Bustamante, who grew up in the highlands and identifies as mestizo, dramatizes his characters and their indigenous way of life with a powerful, almost feverish sense of immersion. You can sense the director’s respect for his subject in the movie’s unhurried dramatic rhythms, its grounding in the earthy rituals of everyday life and its strong cast of nonprofessional Mayan actors. Like the untamed sounds of the natural world that dominate the movie’s aural track, the actors’ untrained yet intuitive performances pull you into a world that, with its cherished customs and its closely guarded myths and superstitions, seems to have existed long before Bustamante had the inspiration to turn his camera on it.

In this landscape of rough terrain and ash-black soil, the mundane spectacle of a pig being brought into a pen to mate with a boar carries an obvious metaphor for the life of marriage and child rearing to which Maria has been assigned.

No less fraught with meaning is an infestation of snakes on the plantation grounds, all but suggesting a toxic manifestation of the forces that seek to keep these indigenous people in poverty and oppression, not least the language barrier that separates this Mayan community from the broader Spanish-speaking world.

The symbolism is there for the taking, but the picture doesn’t draw undue attention to it. What distinguishes “Ixcanul” — which first screened at the 2015 Berlin Film Festival, where it won the Alfred Bauer Prize for “opening new perspectives” — is that its evocation of this far-flung culture never softens into an uncritical embrace. Bustamante has made a film that sits astride the age-old clash of tradition and modernity, and casts a harshly appraising glance in either direction.

It is scornful of the opportunistic Ignacios of the world, but also of the willful ignorance and patriarchal thinking that hold sway even within Maria’s family.

Yet even as it moves from tender ethnographic portraiture into a realm of hushed, intimate tragedy, “Ixcanul” quivers with a fierce if understated feminine energy. You can feel it in the women’s honest, matter-of-fact acknowledgments of desire (notably, every sexual encounter in the picture is initiated by a female). And the movie’s true hero is arguably not Maria but Juana, wonderfully played by Telon as a pillar of big-hearted resilience even as she acknowledges the limitations of her knowledge.

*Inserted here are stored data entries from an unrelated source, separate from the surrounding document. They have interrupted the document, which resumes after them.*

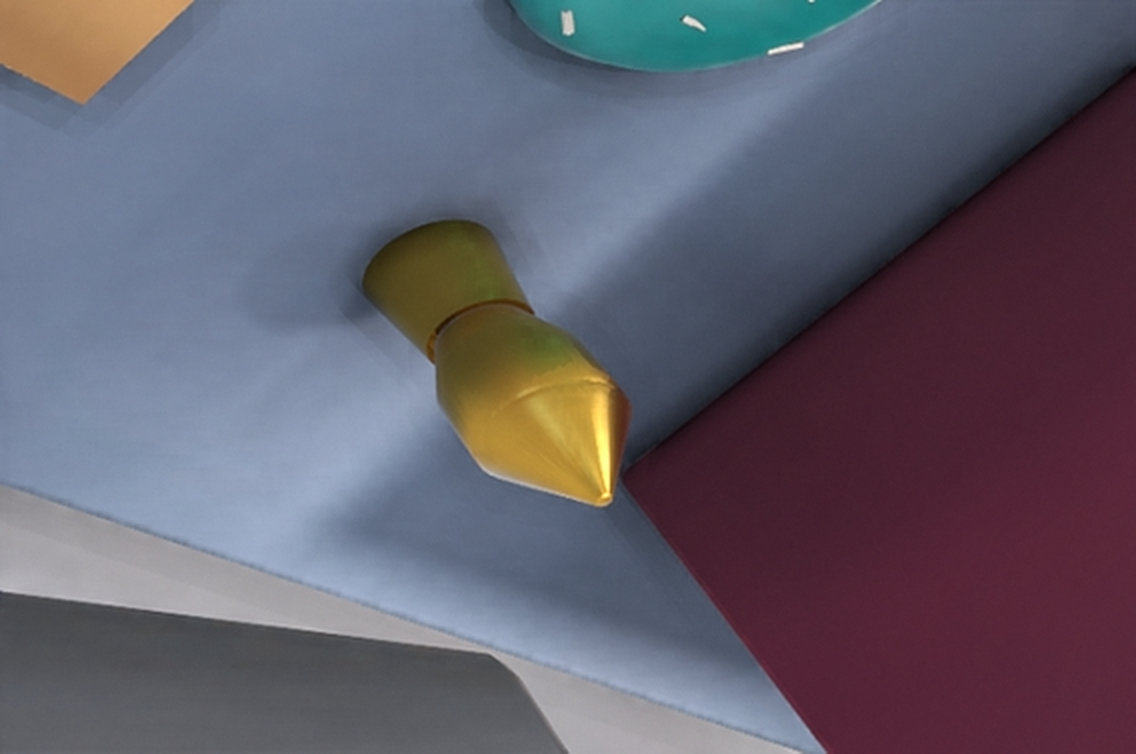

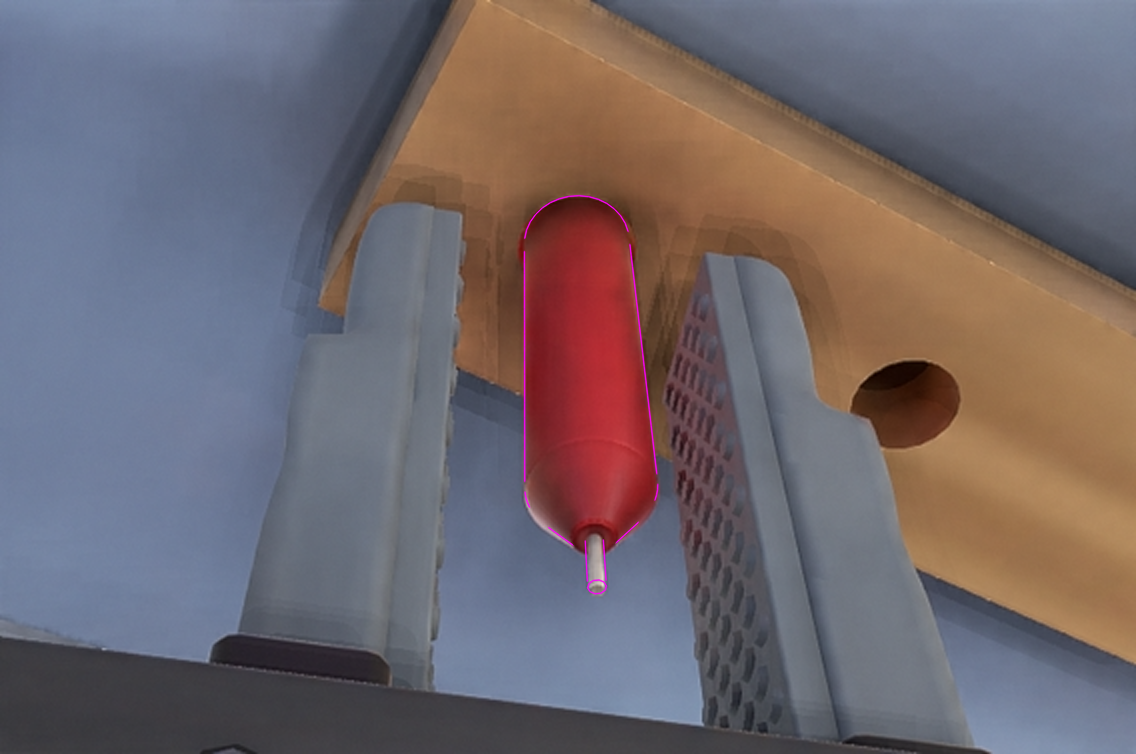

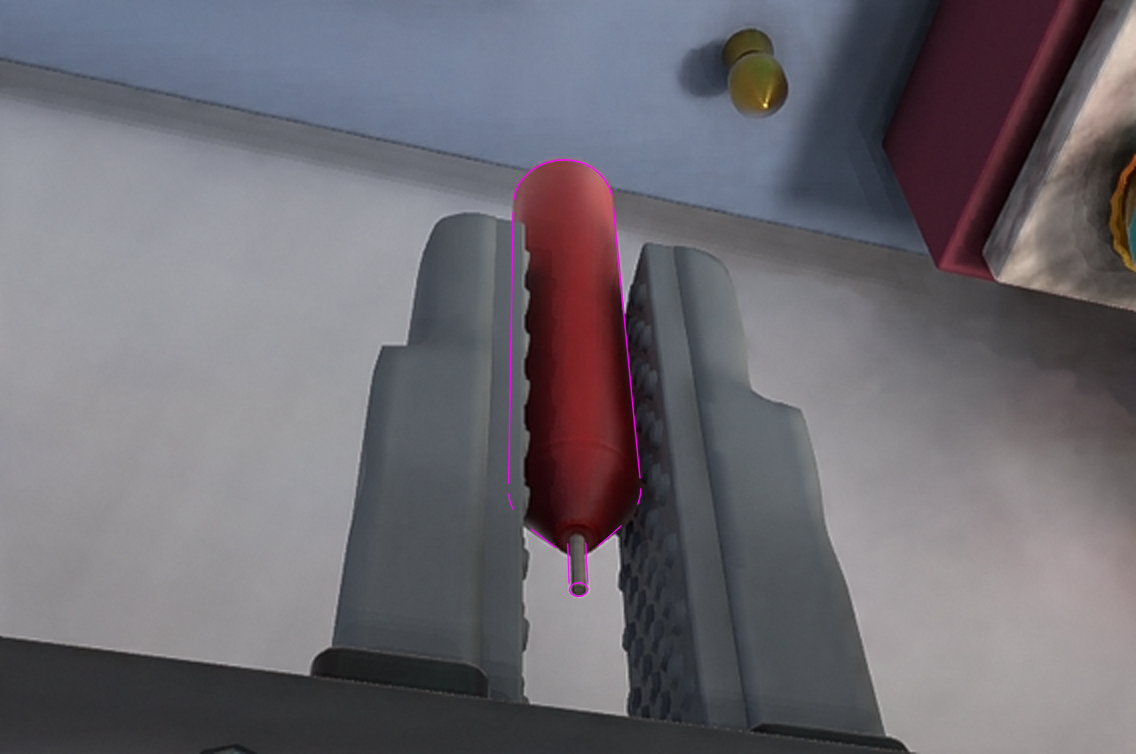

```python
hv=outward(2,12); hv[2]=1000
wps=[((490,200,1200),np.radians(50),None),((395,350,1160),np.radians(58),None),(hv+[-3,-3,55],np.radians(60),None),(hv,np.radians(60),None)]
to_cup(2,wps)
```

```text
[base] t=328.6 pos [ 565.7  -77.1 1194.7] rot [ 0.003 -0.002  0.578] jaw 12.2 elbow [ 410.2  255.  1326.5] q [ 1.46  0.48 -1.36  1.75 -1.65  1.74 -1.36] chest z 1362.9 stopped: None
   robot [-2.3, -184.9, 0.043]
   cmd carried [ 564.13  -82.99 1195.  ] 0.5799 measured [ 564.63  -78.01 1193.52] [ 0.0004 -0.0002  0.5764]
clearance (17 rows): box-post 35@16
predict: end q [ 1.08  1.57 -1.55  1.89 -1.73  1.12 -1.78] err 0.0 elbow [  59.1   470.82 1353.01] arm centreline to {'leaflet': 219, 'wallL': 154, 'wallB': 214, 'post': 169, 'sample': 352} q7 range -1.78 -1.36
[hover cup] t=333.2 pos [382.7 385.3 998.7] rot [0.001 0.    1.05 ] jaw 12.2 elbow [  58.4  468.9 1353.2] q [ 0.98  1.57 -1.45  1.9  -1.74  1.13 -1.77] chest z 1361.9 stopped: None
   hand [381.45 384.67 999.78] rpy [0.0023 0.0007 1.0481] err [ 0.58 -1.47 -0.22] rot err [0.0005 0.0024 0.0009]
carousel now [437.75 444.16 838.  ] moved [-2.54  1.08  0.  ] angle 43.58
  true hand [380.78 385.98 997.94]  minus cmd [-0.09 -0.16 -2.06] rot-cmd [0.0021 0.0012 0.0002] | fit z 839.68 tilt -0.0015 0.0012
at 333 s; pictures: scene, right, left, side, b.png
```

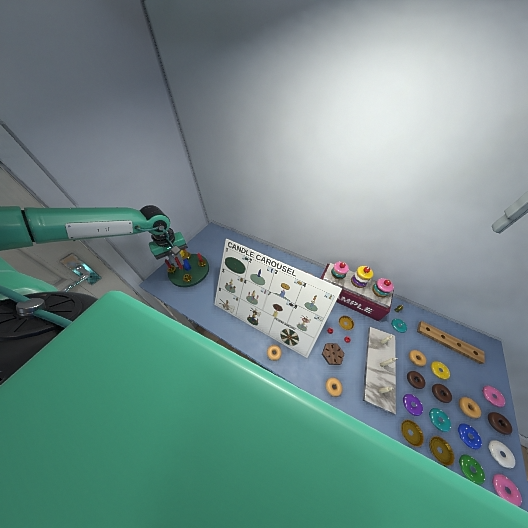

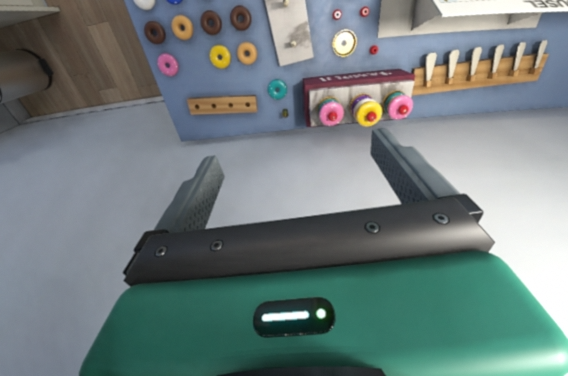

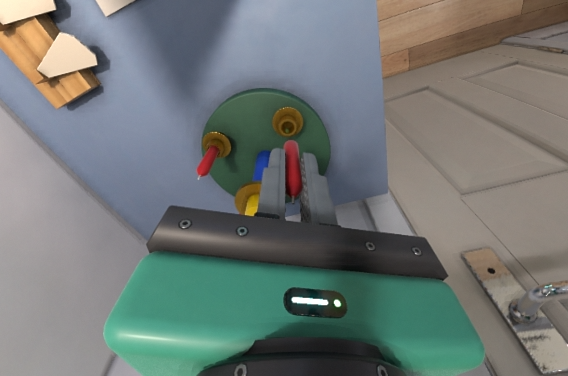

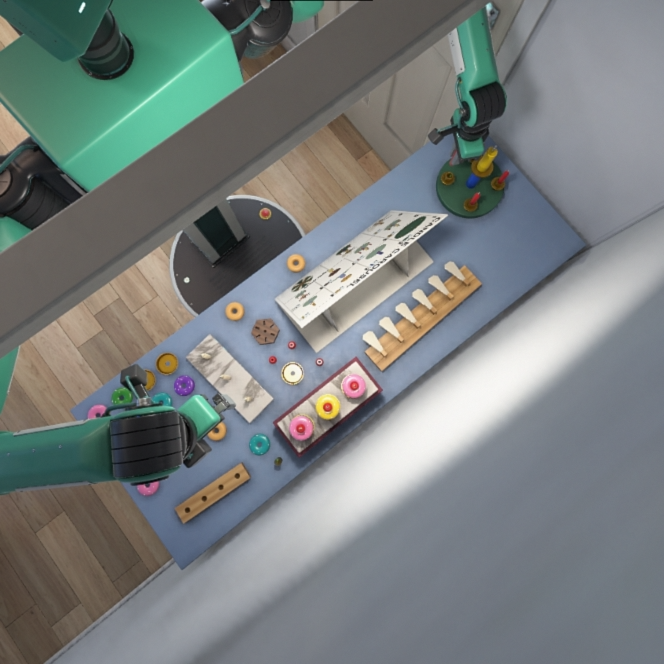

In the story’s most devastating moment, Juana cradles her daughter in her arms in the back of a moving truck, weeping as they race toward an uncertain future. And in a radical formal gesture, the once-stationary camera begins to rumble and shake beside them, as if the mountain of the title were suddenly, if only for a moment, erupting to life.


Rated: not rated. Starring: María Mercedes Coroy, María Telón and Manuel Antún. Director: Jayro Bustamante. Running time: 93 minutes. Theater: Flicks.